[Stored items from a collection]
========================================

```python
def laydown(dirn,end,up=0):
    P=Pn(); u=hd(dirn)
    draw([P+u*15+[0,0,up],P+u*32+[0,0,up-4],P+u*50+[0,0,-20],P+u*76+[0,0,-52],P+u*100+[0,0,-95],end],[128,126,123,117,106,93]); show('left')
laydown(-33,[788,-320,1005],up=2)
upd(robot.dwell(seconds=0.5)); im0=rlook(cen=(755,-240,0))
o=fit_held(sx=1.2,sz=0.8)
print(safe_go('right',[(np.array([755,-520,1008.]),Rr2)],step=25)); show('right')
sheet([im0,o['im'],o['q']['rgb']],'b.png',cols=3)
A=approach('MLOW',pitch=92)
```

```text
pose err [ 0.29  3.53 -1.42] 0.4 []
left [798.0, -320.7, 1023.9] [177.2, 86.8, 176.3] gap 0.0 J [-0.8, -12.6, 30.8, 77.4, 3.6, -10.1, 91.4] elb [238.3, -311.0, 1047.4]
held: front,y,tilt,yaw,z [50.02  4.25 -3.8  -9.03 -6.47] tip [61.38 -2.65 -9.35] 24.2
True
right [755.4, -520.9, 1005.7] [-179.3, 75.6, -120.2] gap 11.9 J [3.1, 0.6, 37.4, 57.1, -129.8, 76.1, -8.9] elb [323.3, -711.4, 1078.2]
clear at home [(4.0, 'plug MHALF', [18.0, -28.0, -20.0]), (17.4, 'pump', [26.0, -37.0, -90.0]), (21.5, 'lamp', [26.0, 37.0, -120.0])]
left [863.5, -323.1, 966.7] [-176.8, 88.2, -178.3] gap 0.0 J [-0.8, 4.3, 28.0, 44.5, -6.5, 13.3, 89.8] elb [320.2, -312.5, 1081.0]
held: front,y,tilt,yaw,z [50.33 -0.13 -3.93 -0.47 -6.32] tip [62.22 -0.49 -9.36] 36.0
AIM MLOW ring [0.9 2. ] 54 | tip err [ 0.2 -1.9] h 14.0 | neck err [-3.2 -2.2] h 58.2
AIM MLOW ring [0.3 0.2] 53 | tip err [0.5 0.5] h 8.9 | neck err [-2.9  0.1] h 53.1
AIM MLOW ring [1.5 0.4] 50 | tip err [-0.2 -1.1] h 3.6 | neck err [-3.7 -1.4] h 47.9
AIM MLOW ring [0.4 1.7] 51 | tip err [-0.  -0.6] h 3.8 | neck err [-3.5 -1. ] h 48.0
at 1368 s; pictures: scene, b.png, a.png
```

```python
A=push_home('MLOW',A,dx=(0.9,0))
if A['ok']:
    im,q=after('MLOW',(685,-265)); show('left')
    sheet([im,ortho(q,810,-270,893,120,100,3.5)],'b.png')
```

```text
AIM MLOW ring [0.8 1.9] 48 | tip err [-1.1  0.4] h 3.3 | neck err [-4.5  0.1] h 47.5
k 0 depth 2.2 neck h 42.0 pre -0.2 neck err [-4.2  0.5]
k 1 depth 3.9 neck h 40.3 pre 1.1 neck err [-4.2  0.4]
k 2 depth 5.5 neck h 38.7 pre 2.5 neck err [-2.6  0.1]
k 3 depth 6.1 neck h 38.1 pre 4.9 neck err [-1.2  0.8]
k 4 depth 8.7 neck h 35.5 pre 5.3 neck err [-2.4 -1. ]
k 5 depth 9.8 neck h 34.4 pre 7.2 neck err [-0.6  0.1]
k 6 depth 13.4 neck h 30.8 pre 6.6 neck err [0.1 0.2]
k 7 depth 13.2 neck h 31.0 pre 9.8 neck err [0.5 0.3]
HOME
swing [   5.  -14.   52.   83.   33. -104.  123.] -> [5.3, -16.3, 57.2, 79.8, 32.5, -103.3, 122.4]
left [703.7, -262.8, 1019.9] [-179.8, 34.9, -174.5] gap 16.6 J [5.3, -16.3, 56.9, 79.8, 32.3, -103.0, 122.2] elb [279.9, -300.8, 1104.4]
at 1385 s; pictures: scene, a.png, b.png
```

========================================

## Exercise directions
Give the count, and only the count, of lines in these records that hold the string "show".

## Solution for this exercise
3